Her doctors did not know Ms Johnstone was also taking an over-the-counter sleeping medication containing doxylamine and codeine.
While the prescribing doctor did try to contact Ms Johnstone's regular GP to consult on what drugs she was using, the system fell down because that person was on vacation.
Ms Johnstone was not warned of any significant risks
Ms Johnstone was not warned of any significant risks associated with taking a cocktail of pain relief and other medications. She was warned about the risk of drowsiness.
Her daughter, Ariarne Bunyan, came home from work on January 7 to discover her mother's dead body.
There are similarities between Ms Johnstone's tragic passing and the death of Paul Fennessy in Canberra in 2010.
Margaret Hunter, the coroner who conducted the inquest into Mr Fennessy's death in 2017, recommended the establishment of a prescription monitoring program in the hope similar tragedies could be averted in the future.

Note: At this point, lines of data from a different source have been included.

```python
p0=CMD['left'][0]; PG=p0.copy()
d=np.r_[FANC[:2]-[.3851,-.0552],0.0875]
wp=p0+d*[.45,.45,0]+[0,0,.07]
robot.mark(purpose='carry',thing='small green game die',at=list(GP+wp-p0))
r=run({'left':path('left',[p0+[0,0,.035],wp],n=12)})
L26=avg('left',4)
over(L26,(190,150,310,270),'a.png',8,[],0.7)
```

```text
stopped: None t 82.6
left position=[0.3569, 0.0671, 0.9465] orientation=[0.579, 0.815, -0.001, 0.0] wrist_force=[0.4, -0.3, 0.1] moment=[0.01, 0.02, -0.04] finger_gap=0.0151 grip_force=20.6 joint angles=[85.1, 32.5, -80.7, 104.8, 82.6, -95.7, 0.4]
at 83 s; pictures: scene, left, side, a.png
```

Despite calls by Mr Fennesy's mother, Ann Finlay, for the program to be extended to pharmaceutical drugs that had been linked to multi-drug toxicity, and for it to be mandatory for all doctors and pharmacists, the ACT government opted for a voluntary scheme that excluded most benzodiazepines.

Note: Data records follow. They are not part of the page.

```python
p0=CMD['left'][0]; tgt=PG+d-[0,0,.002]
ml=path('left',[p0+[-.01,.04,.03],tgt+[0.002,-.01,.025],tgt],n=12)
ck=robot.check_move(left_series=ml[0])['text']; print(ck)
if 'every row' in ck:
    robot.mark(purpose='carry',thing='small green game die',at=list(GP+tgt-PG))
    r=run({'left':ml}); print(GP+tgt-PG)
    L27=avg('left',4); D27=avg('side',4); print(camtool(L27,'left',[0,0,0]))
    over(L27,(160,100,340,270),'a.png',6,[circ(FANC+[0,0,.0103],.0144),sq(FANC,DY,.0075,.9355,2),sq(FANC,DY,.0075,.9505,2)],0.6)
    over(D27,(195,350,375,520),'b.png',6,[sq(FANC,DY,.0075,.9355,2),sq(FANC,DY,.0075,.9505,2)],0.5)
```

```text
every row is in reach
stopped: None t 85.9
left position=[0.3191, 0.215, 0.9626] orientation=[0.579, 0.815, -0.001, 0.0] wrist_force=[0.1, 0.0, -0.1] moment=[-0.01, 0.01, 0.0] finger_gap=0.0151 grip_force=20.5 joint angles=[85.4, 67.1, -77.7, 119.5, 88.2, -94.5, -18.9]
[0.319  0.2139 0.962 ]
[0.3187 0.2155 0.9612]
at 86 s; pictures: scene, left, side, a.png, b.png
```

Ms Finlay, who wanted the ACT to have the best possible system from the get go, told the then Health Minister, Meegan Fitzharris: "doctors are highly skilled professionals, but the statistics are telling us they get it wrong given the rate of accidental drug-related deaths... now exceeds [motor vehicle accident] related fatalities across Australia... surely doctors would welcome a system that provides them with real time medication information to decrease the risk of prescription shopping and harm to their patients".
That said, DORA was still a significant step up from the previous scheme under which pharmacists filed weekly reports with ACT Health on what prescriptions had been filled.

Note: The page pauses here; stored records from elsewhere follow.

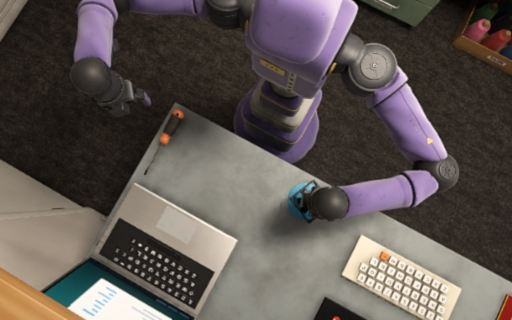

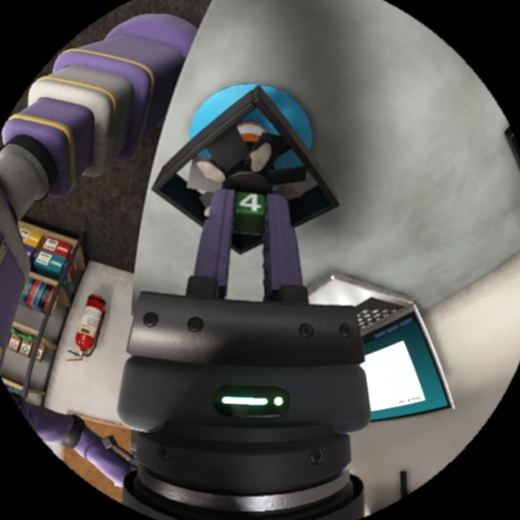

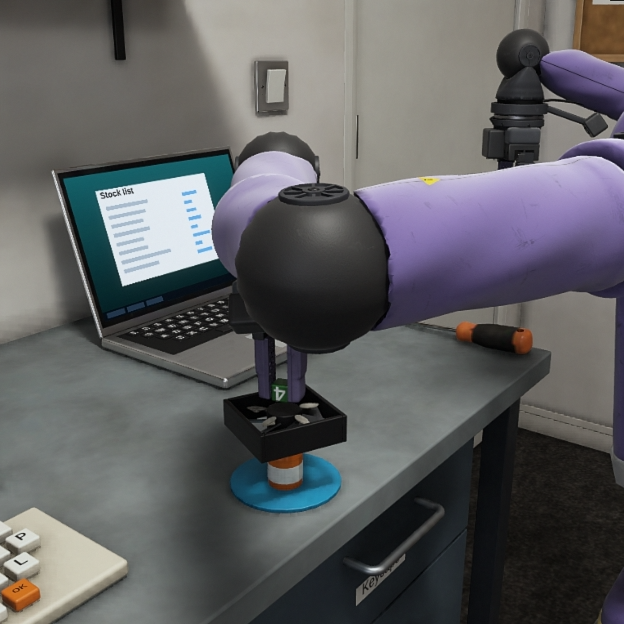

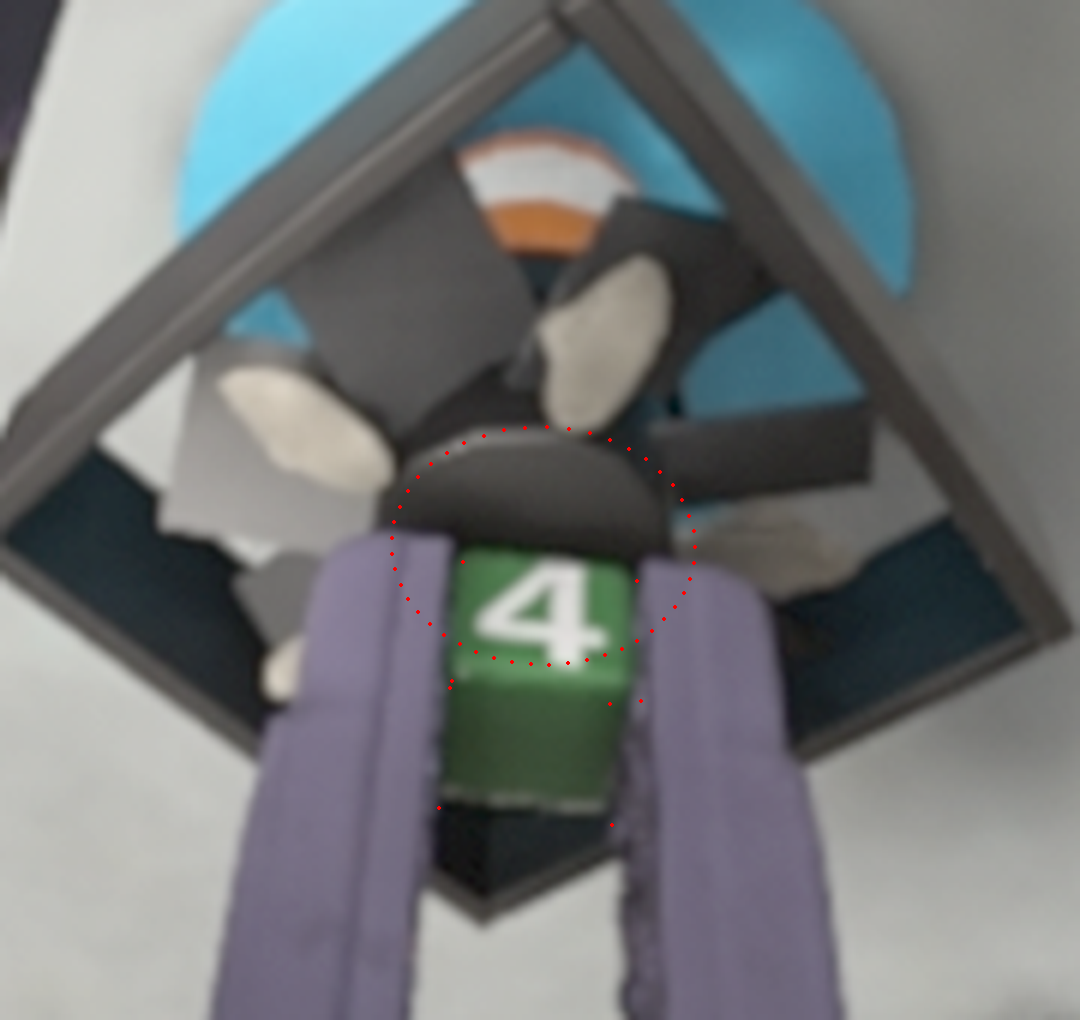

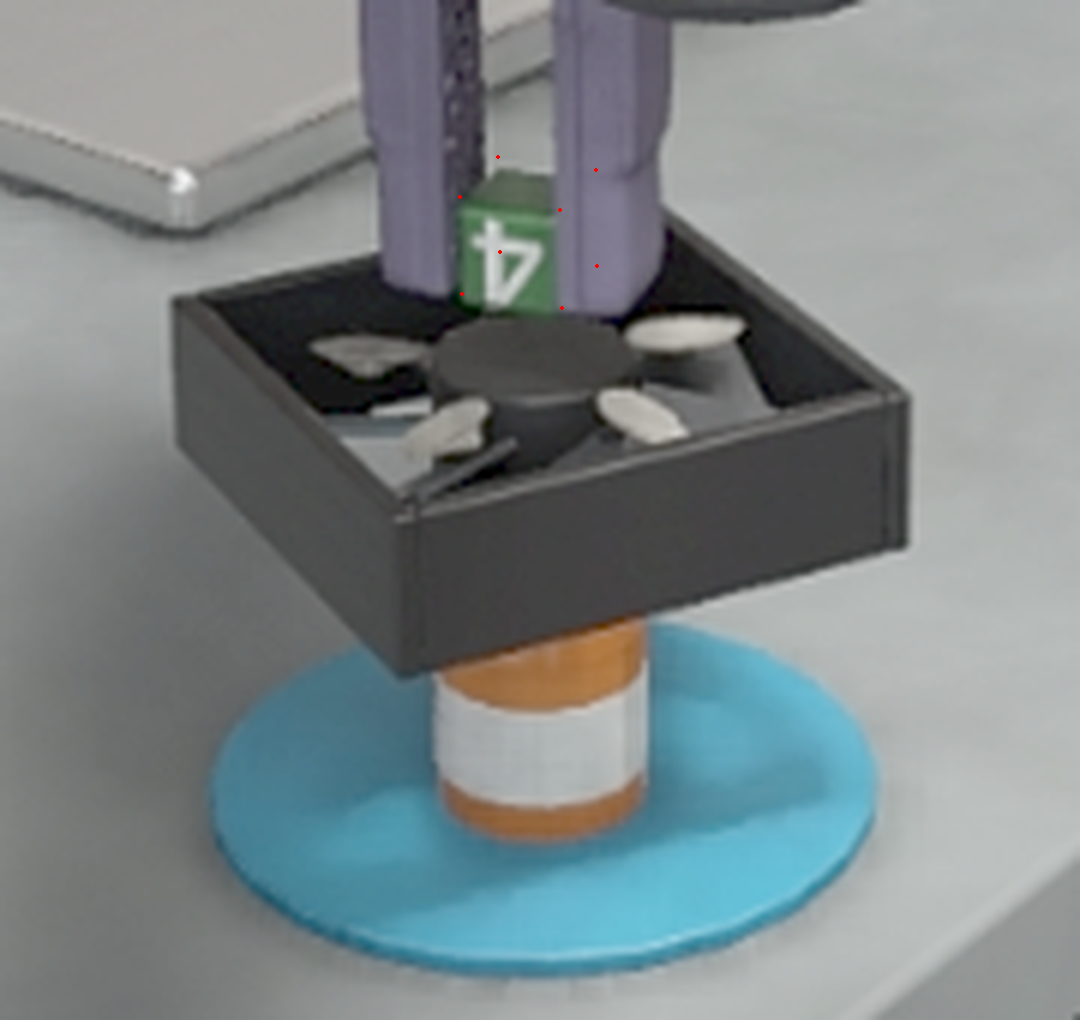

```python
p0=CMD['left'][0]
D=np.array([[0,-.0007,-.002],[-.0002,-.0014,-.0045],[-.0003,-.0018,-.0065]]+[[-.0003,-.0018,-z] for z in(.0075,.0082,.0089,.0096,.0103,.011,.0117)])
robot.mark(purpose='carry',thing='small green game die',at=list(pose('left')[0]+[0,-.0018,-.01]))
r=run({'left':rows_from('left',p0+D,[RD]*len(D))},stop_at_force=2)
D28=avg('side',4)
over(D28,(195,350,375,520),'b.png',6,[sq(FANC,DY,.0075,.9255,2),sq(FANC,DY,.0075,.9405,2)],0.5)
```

ACT Chief Coroner, Lorraine Walker, conducted the inquest into Ms Johnstone's death. She found it was the result of an accidental overdose that resulted from her taking her normal prescription medications in conjunction with an over-the-counter medication her doctors had not known about.
The coroner recommended significant changes to DORA, which has only been in operation for the past four months. These included declaring tramadol, doxylamine and diazepam to be monitored drugs and including all schedule three and schedule four drugs or, alternatively, certain prescription and over the counter medications that may have significant sedating effects when taken with opioids or benzodiazepines.
She also wants clinics to make sure pre-admission forms list all the over the counter medications patients are taking.
All of these recommendations are eminently sensible and should be adopted at the earliest opportunity given the clear and present danger these substances represent to many people in our community.